Obama Setting the Priorities on Immigration

Anna Gorman, Los Angeles Times, July 26, 2009

As Congress moves slowly on immigration reform, President Obama is making numerous policy changes in enforcement and other areas that are designed to shift priorities and boost confidence in the administration as it lays the groundwork for possible legislation.

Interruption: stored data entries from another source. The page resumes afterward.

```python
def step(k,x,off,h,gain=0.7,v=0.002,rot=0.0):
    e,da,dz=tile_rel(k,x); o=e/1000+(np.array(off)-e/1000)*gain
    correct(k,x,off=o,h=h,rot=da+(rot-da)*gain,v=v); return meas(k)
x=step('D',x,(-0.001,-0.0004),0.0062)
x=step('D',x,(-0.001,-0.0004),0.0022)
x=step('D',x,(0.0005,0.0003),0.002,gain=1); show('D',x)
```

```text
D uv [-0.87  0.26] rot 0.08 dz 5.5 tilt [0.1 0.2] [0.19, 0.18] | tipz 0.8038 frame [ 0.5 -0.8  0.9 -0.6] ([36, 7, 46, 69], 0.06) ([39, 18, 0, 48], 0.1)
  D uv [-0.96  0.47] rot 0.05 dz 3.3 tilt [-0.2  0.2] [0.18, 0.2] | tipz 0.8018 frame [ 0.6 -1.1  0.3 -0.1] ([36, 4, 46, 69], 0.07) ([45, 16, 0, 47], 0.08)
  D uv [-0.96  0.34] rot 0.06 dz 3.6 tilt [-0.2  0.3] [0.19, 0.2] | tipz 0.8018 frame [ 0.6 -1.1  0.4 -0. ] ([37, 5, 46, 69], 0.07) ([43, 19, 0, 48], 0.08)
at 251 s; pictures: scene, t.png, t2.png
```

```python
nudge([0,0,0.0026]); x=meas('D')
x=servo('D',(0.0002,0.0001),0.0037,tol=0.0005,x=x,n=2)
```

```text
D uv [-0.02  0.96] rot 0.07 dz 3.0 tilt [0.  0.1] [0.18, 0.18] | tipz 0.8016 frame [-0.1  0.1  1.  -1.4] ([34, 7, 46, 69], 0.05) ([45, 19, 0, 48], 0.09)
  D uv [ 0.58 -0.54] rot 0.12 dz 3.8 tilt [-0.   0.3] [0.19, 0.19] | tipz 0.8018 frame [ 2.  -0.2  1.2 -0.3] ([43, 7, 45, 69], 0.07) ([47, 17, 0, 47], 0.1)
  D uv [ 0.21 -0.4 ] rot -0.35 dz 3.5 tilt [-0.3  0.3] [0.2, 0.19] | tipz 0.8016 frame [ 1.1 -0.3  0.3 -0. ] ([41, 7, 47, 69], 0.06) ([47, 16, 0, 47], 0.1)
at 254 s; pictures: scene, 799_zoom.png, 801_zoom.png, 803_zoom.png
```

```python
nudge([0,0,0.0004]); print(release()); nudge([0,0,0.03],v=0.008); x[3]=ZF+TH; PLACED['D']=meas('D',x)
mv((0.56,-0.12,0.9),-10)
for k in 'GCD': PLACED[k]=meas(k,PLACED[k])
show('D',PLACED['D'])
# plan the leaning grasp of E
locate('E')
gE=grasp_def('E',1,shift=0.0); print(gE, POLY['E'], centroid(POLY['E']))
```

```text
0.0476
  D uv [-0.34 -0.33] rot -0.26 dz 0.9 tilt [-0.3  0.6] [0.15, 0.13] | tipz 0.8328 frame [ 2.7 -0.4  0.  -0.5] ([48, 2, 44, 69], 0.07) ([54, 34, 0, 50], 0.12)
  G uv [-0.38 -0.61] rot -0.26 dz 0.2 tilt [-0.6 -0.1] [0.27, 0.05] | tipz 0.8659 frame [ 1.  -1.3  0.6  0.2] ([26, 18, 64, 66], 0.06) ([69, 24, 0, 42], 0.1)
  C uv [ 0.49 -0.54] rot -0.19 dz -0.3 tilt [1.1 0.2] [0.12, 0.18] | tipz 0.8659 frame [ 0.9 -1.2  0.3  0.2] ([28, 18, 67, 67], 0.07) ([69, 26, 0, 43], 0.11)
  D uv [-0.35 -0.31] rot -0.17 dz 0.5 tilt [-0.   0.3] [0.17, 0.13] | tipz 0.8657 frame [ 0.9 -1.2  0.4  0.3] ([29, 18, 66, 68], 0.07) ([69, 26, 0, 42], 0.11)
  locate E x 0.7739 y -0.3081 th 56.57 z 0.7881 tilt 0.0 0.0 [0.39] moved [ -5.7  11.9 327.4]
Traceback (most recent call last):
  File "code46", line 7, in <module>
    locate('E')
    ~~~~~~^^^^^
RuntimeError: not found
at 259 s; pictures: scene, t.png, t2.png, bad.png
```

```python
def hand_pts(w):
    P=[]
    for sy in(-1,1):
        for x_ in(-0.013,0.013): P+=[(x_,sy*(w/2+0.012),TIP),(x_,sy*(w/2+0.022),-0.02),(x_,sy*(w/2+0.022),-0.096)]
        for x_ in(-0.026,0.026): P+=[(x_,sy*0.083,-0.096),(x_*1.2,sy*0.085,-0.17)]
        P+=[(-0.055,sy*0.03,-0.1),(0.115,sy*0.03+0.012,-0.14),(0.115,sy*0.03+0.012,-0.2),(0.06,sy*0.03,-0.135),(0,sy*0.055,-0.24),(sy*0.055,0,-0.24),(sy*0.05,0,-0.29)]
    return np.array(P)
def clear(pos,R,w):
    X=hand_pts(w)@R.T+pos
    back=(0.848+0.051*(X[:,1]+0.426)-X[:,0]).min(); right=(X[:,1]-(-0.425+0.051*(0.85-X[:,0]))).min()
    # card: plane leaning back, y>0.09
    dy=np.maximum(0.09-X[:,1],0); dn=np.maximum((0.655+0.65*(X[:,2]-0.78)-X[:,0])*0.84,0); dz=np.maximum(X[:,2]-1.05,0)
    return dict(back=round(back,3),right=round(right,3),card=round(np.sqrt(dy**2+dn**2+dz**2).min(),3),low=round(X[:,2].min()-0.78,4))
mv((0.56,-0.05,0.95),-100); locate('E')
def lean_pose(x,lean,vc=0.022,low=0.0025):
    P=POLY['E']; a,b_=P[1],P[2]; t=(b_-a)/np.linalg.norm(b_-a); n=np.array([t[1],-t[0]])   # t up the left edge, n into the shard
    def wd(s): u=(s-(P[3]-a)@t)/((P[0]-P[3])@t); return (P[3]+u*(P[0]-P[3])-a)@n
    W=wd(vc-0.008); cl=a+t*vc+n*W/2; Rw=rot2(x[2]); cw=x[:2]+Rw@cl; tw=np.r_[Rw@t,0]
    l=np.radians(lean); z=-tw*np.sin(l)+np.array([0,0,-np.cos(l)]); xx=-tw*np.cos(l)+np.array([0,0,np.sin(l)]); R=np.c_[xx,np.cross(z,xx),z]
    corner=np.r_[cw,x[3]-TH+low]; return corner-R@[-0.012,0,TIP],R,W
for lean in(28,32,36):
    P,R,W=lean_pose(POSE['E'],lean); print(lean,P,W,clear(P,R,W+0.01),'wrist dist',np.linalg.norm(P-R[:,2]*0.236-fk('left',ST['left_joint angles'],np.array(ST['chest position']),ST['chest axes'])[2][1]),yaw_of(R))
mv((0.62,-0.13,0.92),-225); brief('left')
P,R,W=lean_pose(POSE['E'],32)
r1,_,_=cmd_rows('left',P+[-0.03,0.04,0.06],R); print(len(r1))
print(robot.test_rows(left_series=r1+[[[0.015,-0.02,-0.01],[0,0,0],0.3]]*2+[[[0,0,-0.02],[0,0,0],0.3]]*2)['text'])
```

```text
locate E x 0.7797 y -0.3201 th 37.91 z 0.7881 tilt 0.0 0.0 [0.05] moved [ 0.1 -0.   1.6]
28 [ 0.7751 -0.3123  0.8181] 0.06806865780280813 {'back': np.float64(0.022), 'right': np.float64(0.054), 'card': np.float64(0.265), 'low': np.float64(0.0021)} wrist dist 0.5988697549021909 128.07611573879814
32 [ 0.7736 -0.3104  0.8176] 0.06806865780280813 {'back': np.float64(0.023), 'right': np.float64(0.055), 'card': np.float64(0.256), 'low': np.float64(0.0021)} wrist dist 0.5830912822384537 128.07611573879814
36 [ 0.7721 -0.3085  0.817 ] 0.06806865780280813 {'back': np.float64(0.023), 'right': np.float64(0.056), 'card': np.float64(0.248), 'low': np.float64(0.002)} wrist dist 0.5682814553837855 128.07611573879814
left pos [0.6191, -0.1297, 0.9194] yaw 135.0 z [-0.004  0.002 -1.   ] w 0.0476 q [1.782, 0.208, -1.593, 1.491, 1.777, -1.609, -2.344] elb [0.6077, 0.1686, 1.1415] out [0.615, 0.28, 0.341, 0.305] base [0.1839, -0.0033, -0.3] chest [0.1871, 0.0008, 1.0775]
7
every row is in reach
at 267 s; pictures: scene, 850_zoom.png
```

Most of the changes are being driven by Homeland Security Secretary Janet Napolitano and are primarily aimed at illegal immigrants with criminal records and employers who hire undocumented workers. Napolitano is working with lawmakers to develop a strategy for comprehensive legislative reforms.

In the meantime, she is “taking steps to ensure enforcement is conducted wisely and well,” said White House spokesman Nick Shapiro.

The recent administrative changes include:

* New guidelines directing immigration agents to target employers who hire illegal immigrants rather than simply arresting undocumented employees.

* A requirement that all local police agencies deputized to check immigration status and turn criminals over for possible deportation sign new agreements pledging to focus on those who pose a risk to public safety.

* The implementation of a rule that requires federal contractors to use E-Verify, an online employment-verification program.

* The expansion of a program that uses government databases during the booking process to find illegal immigrants in the nation’s jails.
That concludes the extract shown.